La canicule est un événement climatique dont la définition varie en fonction des pays, mais qu’on peut synthétiser en une anomalie thermique durant plusieurs jours, au cours desquels la température diurne dépasse 30 °C et la température nocturne ne descend pas sous 15 à 20 °C. En effet, si humains et végétaux sont capables de supporter des hautes températures en journée, les hautes températures de nuit sont bien plus éprouvantes, empêchant les végétaux de reconstituer leur réserves d’eau et les humains de trouver un repos de qualité. Prolongé sur plusieurs jours, l’épuisement s’accumule, et les soucis de santé avec lui. La solution classique est alors d’installer des climatisations, afin d’abaisser la température des logements, mais ces solutions sont coûteuses, très gourmandes en énergie, et l’on prévoit pour les années à venir des augmentations substantielles de la consommation électrique l’été, liées au réchauffement climatique, qui ne feraient donc que l’entretenir. Nous proposons ici une solution d’appoint plus simple, moins coûteuse, et moins consommatrice d’électricité, pour mieux supporter les fortes chaleurs en intérieur.

#Comprendre le problème

Le corps humain a une température moyenne d’environ 37 °C, la surface de la peau ayant des températures comprises entre 28 et 40 °C suivant les régions. Naïvement, on pourrait croire qu’une température extérieure de 37 °C serait confortable pour l’humain, le corps se trouvant ainsi en équilibre thermique avec son milieu. Pourtant, l’inconfort thermique peut apparaître dès 25 °C, ce qui indique que le corps humain est un radiateur qui émet de la chaleur en permanence, et qui doit donc constamment l’évacuer vers l’extérieur.

Les transferts de chaleur se font toujours du corps le plus chaud vers le corps le plus froid (la chaleur, comme l’électricité ou la matière « descend » les potentiels). Le corps humain dissipe donc sa chaleur dans l’atmosphère, tant que celle-ci est plus froide que lui. Cependant, l’air est un isolant thermique qui possède également une faible capacité à stocker de la chaleur («  masse thermique »). Il y a donc peu d’échanges thermiques entre l’air au repos (sans vent) et le corps humain, et une simple brise à 4,5 km/h suffit à doubler leur intensité. Dès que la température de l’air grimpe au dessus de 37 °C, le sens des échanges thermiques s’inverse, et c’est l’air qui réchauffe le corps, alors que celui-ci a toujours un excédent de chaleur à évacuer.

La solution biologique la plus efficace à ce problème thermique passe par l’humidité.
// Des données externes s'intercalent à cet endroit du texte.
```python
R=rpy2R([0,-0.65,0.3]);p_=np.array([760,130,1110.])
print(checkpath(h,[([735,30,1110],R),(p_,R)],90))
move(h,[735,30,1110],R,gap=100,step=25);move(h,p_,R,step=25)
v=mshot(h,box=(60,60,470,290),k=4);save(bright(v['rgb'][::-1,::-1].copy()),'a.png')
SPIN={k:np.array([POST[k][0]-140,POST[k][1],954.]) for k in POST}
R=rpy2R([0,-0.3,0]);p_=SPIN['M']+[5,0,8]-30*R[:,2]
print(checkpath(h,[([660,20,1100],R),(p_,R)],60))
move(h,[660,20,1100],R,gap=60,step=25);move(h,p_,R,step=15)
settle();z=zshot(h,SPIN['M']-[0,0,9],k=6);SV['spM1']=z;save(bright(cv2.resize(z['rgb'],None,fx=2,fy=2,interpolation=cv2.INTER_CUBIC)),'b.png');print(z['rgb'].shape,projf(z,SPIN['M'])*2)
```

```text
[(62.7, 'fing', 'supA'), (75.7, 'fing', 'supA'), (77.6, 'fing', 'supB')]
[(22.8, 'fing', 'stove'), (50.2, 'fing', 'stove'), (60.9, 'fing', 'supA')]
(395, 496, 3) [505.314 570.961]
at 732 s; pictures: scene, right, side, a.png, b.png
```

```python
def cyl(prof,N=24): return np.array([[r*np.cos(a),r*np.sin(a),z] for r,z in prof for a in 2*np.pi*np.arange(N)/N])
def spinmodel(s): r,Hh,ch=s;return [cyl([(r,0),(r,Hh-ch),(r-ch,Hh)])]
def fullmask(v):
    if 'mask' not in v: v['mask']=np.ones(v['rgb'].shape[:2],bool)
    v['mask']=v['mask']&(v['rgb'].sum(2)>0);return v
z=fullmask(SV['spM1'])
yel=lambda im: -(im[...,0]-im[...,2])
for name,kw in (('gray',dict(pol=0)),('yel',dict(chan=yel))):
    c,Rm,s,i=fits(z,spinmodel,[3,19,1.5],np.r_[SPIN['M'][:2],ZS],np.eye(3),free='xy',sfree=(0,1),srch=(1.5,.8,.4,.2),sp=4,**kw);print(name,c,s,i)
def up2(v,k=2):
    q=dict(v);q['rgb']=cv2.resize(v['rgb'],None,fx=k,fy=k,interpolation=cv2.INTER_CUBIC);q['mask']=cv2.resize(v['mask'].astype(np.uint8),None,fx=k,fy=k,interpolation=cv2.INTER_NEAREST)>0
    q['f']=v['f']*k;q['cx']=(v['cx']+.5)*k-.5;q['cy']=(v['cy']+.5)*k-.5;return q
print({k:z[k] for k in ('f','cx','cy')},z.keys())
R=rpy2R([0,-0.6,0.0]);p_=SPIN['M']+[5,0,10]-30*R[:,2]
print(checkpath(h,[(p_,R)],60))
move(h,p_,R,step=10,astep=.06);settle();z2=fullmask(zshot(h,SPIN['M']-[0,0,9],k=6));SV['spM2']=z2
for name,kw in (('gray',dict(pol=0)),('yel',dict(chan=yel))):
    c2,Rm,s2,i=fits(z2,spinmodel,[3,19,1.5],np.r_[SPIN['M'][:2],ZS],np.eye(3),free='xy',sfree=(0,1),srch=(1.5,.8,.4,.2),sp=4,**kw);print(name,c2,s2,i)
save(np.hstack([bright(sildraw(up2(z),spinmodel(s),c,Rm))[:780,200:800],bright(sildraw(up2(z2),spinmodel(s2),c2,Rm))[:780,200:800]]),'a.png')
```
En effet, l’eau liquide, lorsqu’elle s’évapore, consomme de la chaleur (et inversement, la vapeur, lorsqu’elle condense, relargue de la chaleur). Ce phénomène est quantifié par l’enthalpie de changement d'état. Le corps humain va donc produire de la vapeur, dans les bronches et à la surface de la peau (par évaporation de la sueur), afin de consommer cette chaleur interne. La vapeur est ensuite évacuée dans l’air ambiant.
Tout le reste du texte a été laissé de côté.